With limited information, we are forced to make a choice. Fine; we can live with our decision for now. We are only midway through the game. But then we are given a little more information, and a second chance — a last chance. What do we do? We know more than we did before, but we’re being pulled in opposite directions: the old way, our original way, which is the more comfortable one; or the new way, not our first choice, and so more uncomfortable. In either case there are no guarantees: a guarantee would render the whole situation pointless. It’s evidently not pointless, but we can’t be certain of our decision. Still, if we can’t be certain of our decision, does that mean our decision is arbitrary? Just a random shot in the dark? Oddly enough, no, because we know more than we knew before, and the knowledge we’ve been given isn’t arbitrary. In fact, it’s the opposite: the knowledge we’ve been given, the screw we’ve seen turned, has transformed the entire situation. It’s decisive. Or should be.

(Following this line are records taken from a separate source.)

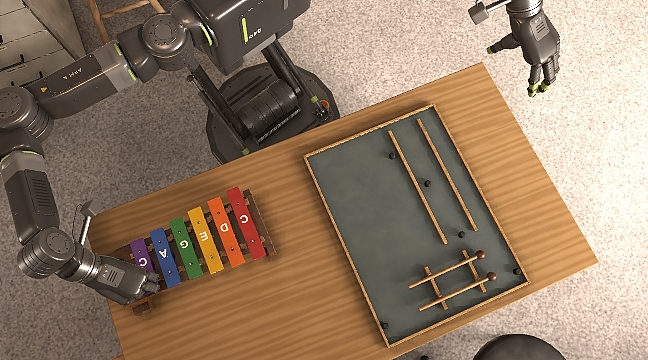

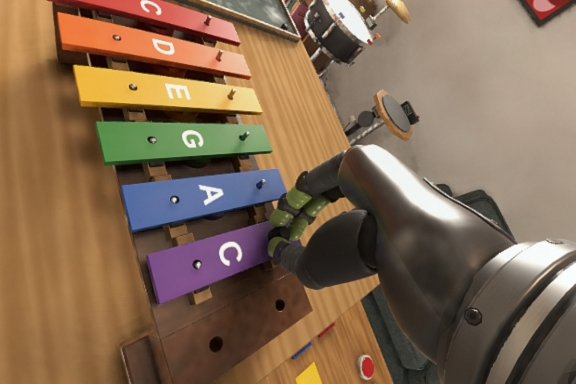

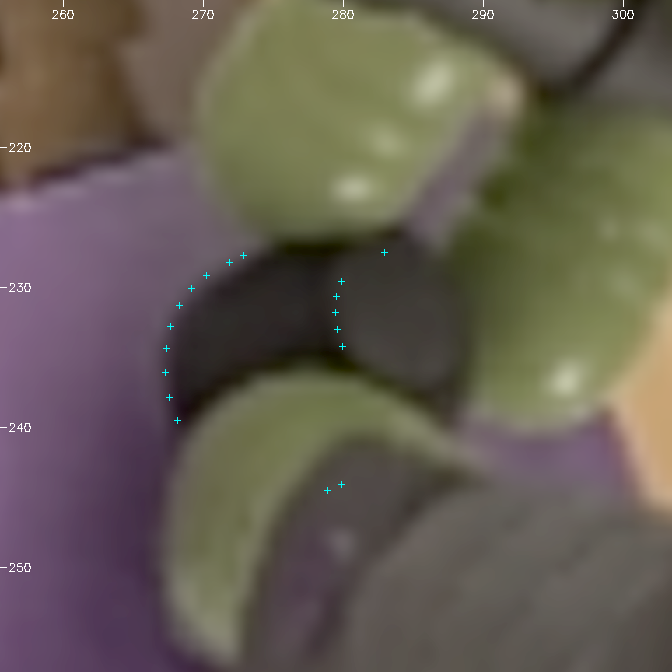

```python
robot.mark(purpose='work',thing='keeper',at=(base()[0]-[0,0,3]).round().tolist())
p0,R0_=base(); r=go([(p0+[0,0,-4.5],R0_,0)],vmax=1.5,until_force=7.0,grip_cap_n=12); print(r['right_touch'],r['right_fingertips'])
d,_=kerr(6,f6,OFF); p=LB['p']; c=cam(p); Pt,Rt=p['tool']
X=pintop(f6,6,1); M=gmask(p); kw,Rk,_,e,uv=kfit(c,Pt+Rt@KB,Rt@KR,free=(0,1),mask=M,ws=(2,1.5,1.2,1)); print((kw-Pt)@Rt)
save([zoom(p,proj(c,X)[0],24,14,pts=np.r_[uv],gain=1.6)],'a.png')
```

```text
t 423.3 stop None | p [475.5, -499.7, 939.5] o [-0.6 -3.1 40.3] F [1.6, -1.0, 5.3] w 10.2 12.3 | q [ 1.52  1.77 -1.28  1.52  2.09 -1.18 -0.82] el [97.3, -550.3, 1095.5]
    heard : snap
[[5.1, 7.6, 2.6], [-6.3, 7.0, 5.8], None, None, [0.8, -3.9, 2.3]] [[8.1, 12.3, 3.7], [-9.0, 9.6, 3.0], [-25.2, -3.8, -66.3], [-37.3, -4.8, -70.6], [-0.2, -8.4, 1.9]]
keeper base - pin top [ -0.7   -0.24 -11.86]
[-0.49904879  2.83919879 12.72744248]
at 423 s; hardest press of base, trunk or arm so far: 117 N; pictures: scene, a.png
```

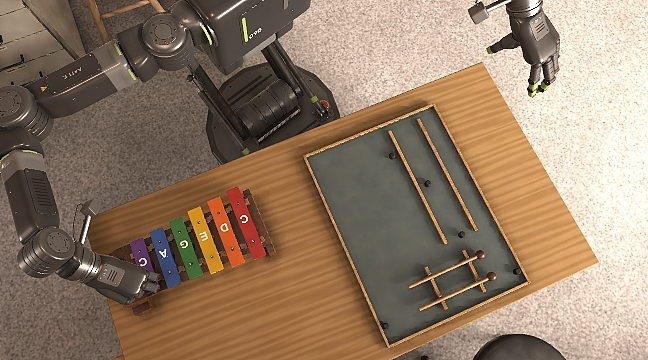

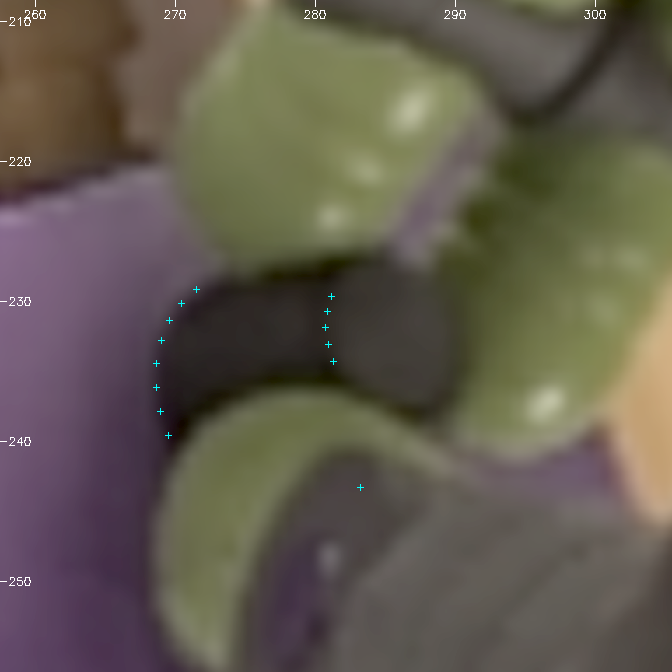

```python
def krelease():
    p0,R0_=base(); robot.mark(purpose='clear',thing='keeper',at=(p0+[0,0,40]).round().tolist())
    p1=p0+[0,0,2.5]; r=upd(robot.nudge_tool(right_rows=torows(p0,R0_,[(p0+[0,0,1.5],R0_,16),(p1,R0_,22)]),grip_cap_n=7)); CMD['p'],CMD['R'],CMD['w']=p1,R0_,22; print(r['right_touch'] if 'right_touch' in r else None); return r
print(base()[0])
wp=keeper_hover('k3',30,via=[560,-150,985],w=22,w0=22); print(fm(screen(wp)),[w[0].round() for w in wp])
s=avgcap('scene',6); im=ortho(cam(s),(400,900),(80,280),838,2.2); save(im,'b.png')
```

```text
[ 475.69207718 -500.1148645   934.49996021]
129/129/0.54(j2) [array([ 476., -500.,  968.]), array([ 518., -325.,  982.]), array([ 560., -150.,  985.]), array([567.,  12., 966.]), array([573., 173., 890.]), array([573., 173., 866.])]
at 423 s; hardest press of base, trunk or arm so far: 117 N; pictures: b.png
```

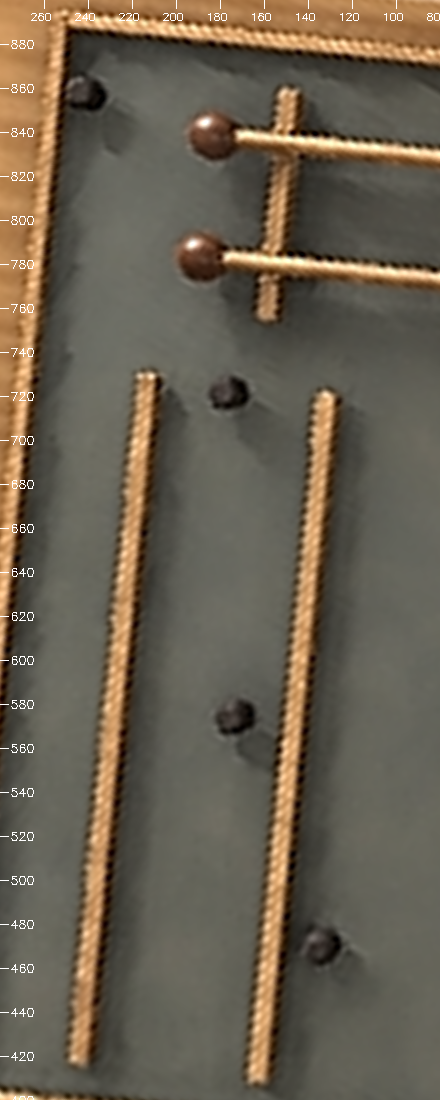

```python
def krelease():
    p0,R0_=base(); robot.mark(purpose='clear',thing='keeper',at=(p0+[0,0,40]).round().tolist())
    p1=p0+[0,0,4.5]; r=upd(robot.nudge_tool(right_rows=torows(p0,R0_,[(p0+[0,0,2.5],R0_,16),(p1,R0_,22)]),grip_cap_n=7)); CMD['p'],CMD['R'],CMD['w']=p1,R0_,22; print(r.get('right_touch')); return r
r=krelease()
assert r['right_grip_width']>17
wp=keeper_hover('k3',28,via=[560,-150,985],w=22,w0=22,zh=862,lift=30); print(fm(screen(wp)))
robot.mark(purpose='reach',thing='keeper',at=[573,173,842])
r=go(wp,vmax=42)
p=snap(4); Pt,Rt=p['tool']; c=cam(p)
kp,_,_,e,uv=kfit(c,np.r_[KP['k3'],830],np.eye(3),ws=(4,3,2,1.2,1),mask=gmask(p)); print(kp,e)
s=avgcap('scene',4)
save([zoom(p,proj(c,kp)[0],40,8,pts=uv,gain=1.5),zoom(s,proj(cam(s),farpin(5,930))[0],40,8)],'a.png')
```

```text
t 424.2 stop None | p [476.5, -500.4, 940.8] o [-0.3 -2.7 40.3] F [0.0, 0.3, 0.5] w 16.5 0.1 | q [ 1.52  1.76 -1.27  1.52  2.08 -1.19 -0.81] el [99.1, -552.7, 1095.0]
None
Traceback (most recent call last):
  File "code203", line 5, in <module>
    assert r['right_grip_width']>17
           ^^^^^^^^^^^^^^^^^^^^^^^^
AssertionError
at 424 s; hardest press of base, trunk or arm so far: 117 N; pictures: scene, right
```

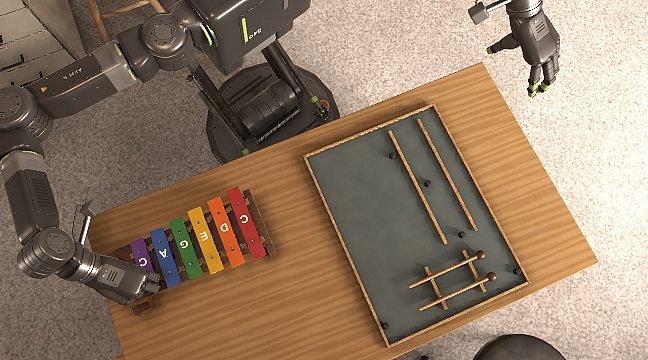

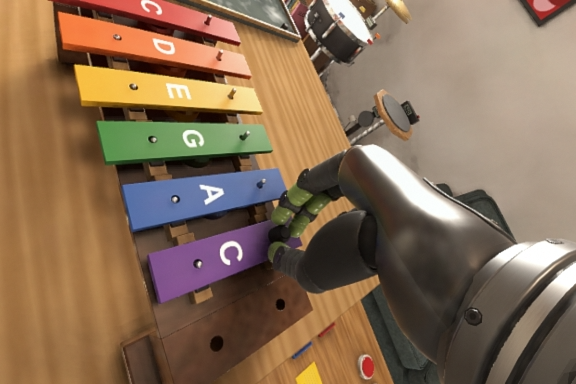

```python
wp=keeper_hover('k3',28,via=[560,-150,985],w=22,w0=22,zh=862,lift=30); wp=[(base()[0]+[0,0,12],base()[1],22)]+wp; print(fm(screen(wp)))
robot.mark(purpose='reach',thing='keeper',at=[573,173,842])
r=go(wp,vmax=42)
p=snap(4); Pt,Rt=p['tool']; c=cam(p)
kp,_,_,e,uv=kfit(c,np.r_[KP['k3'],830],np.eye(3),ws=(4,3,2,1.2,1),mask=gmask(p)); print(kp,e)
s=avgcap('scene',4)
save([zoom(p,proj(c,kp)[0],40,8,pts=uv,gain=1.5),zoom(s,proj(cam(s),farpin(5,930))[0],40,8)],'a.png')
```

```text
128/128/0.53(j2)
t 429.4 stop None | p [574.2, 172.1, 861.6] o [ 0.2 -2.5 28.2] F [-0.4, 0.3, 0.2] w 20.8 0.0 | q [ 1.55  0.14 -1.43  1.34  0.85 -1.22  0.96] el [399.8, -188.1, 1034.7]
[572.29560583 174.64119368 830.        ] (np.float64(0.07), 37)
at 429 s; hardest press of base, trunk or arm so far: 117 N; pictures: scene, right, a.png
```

Unfortunately, we’re bad at making decisions. We have a prejudice for being wrong. Even when we’re offered help and even if the decision is — rationally speaking — obvious, we seem determined to miss the mark. In other words we are, to varying degrees, stupid, and the result is often, to varying degrees, tragic. But not exclusively tragic. Because there is always a chance for comedy.

For example, let’s say we stick with our original choice, as most people tend to do. If it turns out to be wrong, the verdict is pretty cut and dry. We made the wrong choice. But if we stick with our original choice and our original choice turns out to be right, we’ve actually still made the wrong decision within the logic of the game. There’s no reason we should have stayed. Our reward is only the result of dumb luck (if that’s the right phrase). We’ve won, but we didn’t deserve it.

In which case, with a few adjustments and clarifications, we could call this universal and intractable phenomenon the Monty Hall Problem of Sin and Grace.

1

Here’s where it’s important to note that the Monty Hall problem is hypothetical: the game wasn’t actually played this way, presumably because it would’ve cost the show too many cars.

2

A sharp insight from Mr. Hall, and a serendipitous opportunity to remind you that the other Mr. Hall — that is, yours truly — will be blogging through The Turn of the Screw in October. Act now to purchase your copy and read along!

3

To crib from The Wire.

4

What remains a mystery is why so many PhDs in the ’90s were reading Parade.